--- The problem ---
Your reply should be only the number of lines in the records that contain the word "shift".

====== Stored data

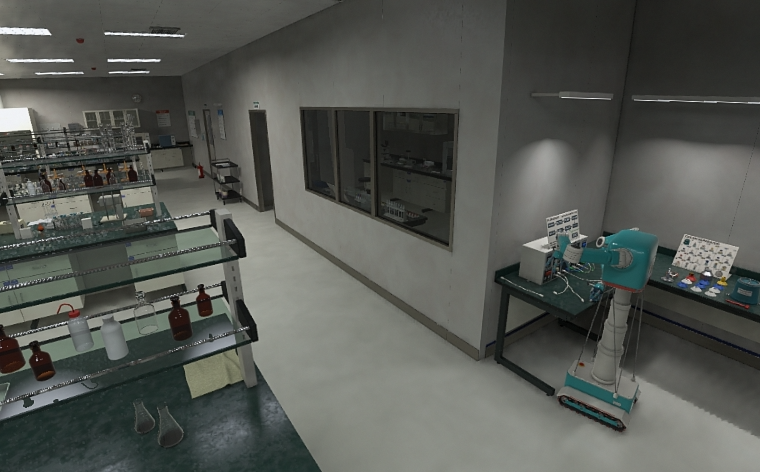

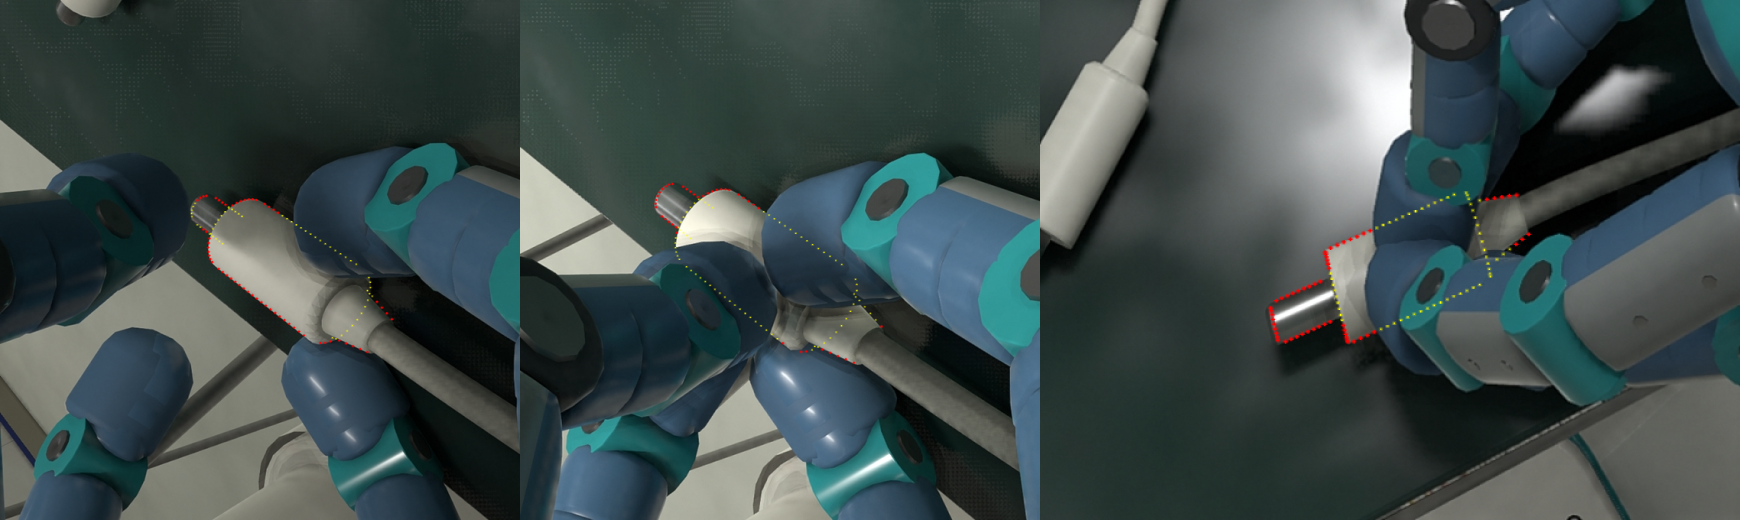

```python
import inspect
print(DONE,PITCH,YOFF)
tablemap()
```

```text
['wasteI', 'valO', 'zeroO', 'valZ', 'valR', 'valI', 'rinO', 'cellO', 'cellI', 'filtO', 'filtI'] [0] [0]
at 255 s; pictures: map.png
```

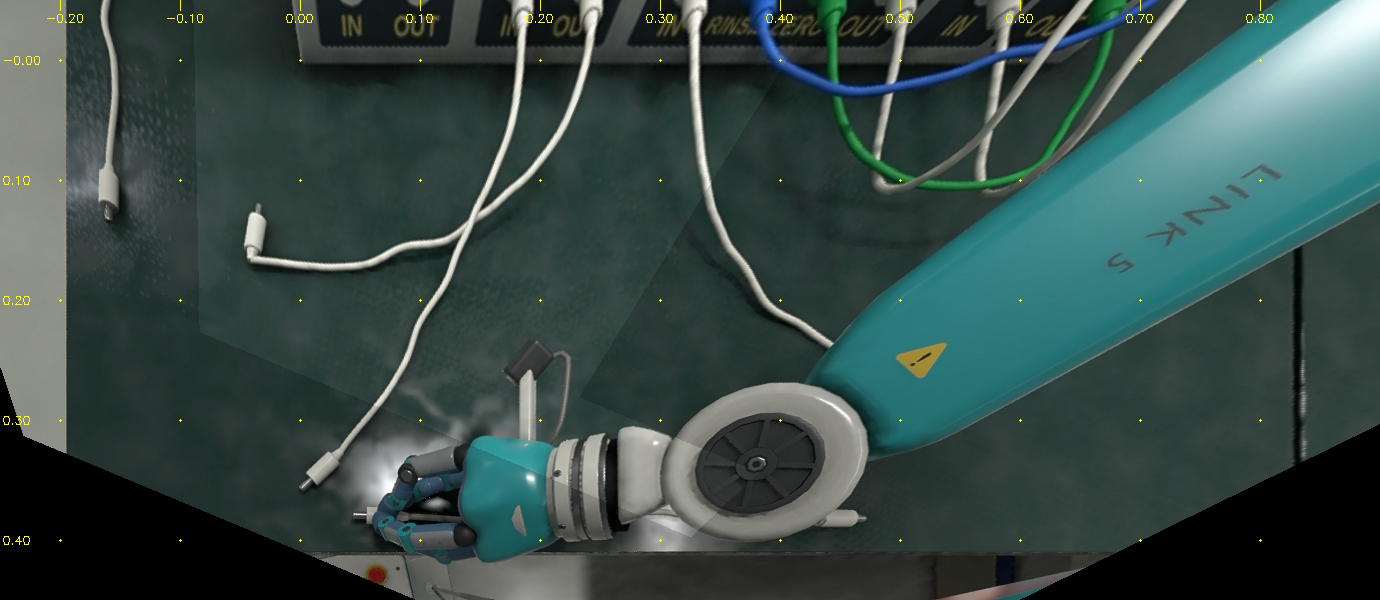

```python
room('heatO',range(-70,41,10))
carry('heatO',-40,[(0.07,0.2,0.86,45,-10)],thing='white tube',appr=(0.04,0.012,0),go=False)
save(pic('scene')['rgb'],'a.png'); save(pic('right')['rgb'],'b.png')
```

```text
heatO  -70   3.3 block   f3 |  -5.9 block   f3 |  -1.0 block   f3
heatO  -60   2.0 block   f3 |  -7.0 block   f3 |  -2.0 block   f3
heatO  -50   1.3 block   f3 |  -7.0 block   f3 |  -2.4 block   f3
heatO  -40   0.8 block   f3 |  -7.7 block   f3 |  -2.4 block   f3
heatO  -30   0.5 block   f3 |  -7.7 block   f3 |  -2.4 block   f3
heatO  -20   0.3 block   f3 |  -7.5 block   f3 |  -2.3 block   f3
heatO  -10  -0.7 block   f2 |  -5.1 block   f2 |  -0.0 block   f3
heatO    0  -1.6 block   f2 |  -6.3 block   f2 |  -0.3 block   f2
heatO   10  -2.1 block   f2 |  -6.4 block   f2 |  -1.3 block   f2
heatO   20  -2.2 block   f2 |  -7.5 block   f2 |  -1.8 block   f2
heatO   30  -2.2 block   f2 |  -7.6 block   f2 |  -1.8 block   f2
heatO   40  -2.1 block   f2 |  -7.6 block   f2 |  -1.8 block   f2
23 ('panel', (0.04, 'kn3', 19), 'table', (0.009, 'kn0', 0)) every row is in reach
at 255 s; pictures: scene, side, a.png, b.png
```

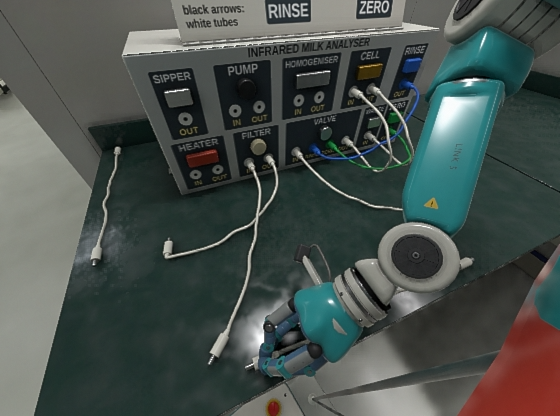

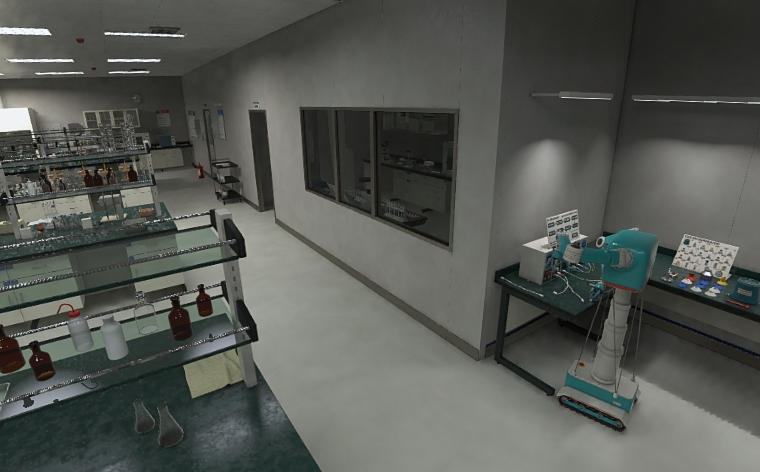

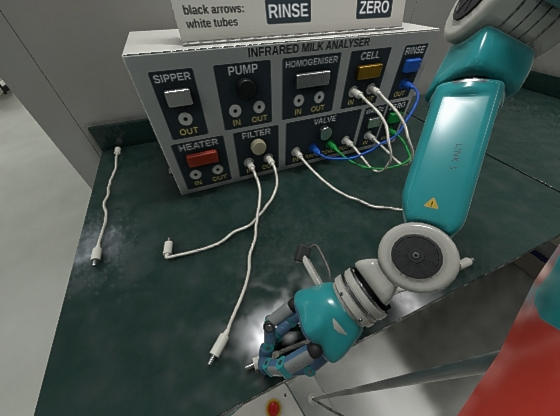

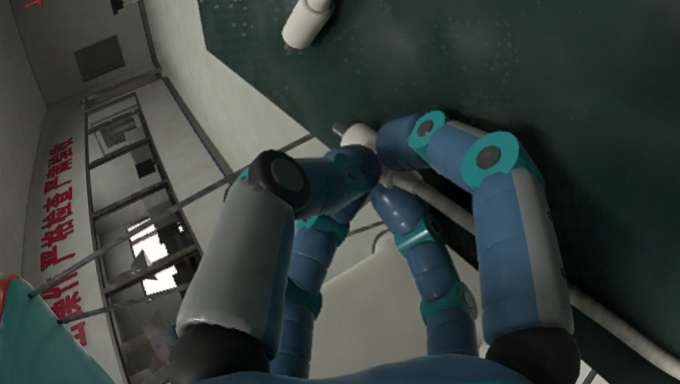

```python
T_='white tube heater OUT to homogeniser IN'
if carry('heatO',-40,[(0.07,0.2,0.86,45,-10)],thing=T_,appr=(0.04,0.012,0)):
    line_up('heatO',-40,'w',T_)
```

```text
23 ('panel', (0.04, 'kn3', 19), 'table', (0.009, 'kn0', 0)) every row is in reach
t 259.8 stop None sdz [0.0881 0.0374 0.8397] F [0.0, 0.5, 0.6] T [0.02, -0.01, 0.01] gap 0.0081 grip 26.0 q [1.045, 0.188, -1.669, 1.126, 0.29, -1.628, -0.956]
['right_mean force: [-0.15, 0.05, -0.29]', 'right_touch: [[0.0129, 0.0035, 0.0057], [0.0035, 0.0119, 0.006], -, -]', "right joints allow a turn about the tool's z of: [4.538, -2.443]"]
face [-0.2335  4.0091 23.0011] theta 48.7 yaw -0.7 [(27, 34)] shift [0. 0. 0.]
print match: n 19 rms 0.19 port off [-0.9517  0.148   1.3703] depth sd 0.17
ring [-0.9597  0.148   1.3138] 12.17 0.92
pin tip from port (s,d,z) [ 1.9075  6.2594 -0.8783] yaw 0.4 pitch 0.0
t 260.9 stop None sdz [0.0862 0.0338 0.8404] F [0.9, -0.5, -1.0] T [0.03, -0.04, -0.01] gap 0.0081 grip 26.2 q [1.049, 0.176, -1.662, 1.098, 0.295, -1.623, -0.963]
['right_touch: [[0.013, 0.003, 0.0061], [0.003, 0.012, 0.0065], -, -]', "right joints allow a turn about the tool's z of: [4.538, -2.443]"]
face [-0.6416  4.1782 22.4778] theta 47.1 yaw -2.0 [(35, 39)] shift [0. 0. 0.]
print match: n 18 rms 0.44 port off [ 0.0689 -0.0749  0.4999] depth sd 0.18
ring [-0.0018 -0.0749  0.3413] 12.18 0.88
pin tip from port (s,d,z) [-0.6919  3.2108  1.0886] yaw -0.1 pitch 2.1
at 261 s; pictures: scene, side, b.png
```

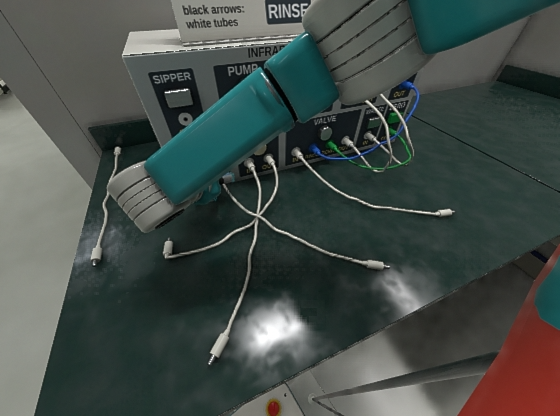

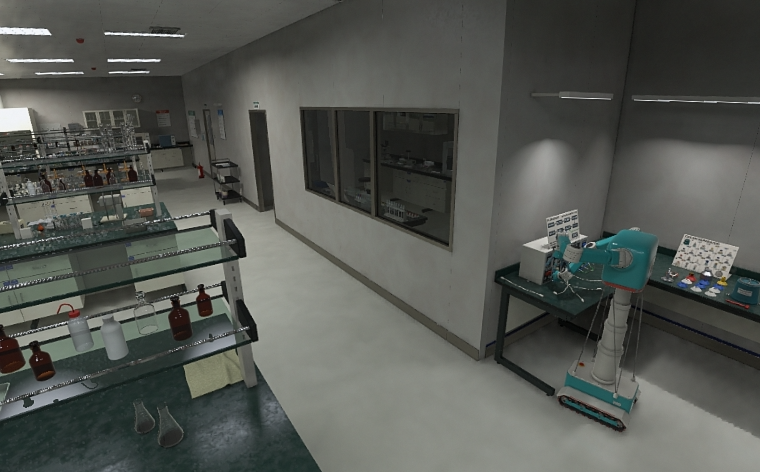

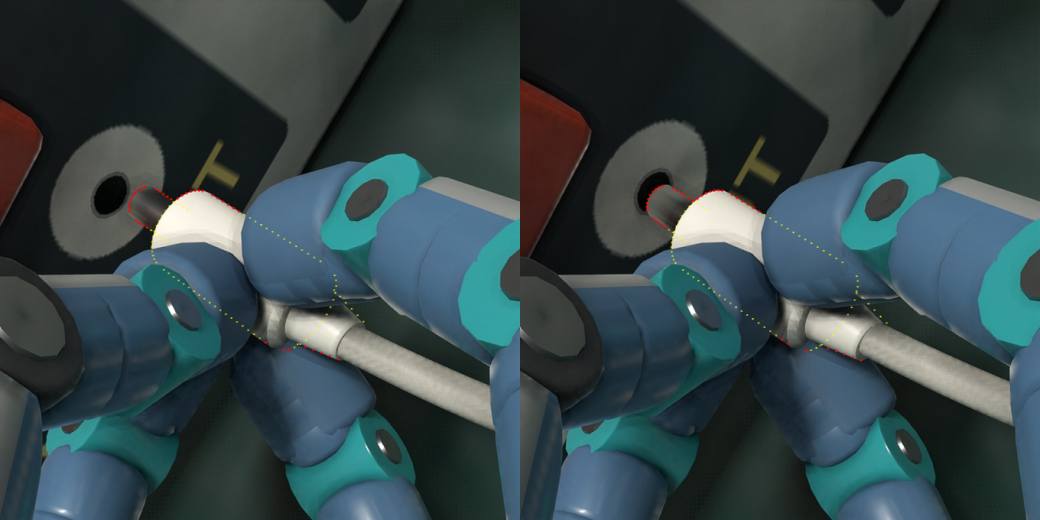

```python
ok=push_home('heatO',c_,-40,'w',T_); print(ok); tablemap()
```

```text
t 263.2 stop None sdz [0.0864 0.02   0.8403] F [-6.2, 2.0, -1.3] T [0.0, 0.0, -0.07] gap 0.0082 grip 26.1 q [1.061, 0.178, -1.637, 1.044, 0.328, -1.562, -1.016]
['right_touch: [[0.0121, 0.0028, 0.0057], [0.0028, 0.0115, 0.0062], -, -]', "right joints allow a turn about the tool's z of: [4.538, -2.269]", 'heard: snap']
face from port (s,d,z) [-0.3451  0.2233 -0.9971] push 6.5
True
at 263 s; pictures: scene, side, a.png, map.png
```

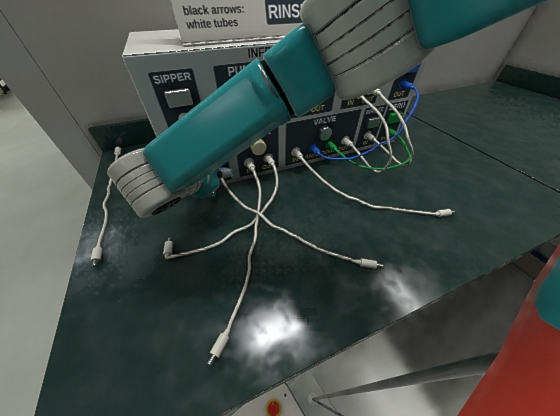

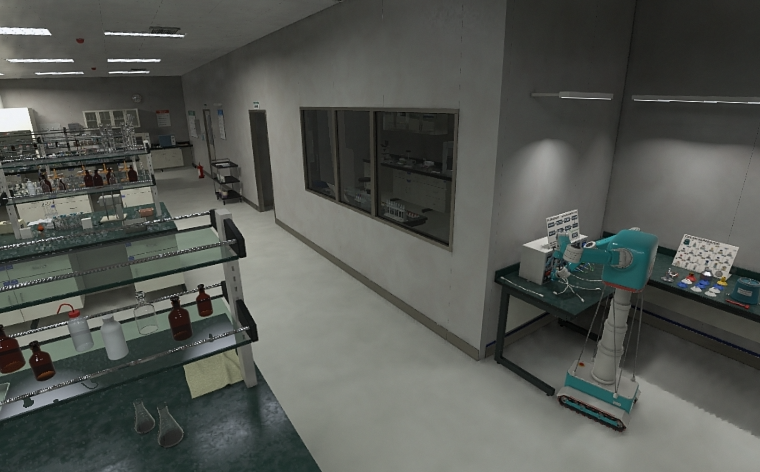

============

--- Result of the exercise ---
2